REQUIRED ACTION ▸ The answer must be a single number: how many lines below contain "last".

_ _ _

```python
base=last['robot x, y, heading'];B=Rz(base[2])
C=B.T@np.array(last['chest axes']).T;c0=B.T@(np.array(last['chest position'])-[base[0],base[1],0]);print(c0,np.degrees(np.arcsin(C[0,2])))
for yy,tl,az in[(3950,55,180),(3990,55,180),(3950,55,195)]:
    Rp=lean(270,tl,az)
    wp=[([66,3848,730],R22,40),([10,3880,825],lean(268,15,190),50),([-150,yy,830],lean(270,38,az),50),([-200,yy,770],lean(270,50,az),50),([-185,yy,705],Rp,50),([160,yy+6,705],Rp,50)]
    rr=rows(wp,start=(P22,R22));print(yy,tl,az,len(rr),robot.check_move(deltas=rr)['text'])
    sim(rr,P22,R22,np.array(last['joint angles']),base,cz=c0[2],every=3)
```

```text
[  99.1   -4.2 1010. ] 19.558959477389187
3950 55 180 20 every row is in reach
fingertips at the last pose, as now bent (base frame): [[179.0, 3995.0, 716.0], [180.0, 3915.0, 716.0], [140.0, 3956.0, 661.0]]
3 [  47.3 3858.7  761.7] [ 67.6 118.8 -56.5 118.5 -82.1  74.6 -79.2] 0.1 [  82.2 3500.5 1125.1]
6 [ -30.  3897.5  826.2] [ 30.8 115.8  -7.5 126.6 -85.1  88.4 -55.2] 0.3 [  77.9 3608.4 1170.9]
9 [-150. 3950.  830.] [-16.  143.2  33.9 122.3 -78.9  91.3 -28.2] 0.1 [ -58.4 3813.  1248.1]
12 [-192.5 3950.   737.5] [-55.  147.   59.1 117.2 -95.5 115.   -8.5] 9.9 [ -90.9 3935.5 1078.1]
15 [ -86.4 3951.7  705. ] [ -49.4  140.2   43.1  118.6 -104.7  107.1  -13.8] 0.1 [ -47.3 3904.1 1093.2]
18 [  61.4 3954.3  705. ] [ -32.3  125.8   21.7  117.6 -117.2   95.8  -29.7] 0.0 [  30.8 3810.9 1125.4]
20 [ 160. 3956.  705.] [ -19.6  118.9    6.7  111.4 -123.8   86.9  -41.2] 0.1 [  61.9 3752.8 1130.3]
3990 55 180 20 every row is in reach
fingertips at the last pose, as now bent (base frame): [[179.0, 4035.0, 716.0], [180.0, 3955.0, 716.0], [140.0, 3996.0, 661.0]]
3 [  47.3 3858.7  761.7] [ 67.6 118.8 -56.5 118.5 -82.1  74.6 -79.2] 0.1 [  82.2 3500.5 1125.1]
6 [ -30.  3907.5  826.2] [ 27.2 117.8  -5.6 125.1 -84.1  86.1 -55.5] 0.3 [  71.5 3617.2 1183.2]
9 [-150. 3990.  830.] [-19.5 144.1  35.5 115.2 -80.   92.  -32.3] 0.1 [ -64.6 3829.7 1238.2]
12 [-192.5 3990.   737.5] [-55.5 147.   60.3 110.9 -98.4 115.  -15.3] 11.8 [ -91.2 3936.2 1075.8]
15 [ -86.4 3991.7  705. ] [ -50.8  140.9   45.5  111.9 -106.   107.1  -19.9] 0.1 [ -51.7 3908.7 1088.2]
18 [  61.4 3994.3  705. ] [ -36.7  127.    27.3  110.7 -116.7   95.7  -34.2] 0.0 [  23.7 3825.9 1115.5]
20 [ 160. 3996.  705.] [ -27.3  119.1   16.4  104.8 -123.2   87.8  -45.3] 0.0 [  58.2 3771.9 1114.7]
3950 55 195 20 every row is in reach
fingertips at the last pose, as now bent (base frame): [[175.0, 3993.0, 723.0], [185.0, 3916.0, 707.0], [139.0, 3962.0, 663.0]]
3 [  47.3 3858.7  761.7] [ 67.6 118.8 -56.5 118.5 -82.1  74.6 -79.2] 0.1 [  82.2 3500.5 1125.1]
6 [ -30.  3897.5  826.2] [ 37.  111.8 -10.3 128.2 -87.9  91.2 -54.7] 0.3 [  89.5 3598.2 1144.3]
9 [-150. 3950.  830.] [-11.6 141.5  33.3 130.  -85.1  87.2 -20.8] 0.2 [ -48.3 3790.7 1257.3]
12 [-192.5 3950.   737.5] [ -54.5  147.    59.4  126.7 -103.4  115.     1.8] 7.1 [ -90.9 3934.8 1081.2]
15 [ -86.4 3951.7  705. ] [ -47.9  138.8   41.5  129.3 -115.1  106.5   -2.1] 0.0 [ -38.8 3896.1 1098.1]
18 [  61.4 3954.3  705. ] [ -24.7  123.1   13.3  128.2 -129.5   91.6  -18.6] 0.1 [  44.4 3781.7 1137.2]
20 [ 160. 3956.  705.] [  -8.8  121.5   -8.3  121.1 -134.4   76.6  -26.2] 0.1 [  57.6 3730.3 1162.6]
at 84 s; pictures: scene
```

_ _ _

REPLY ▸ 6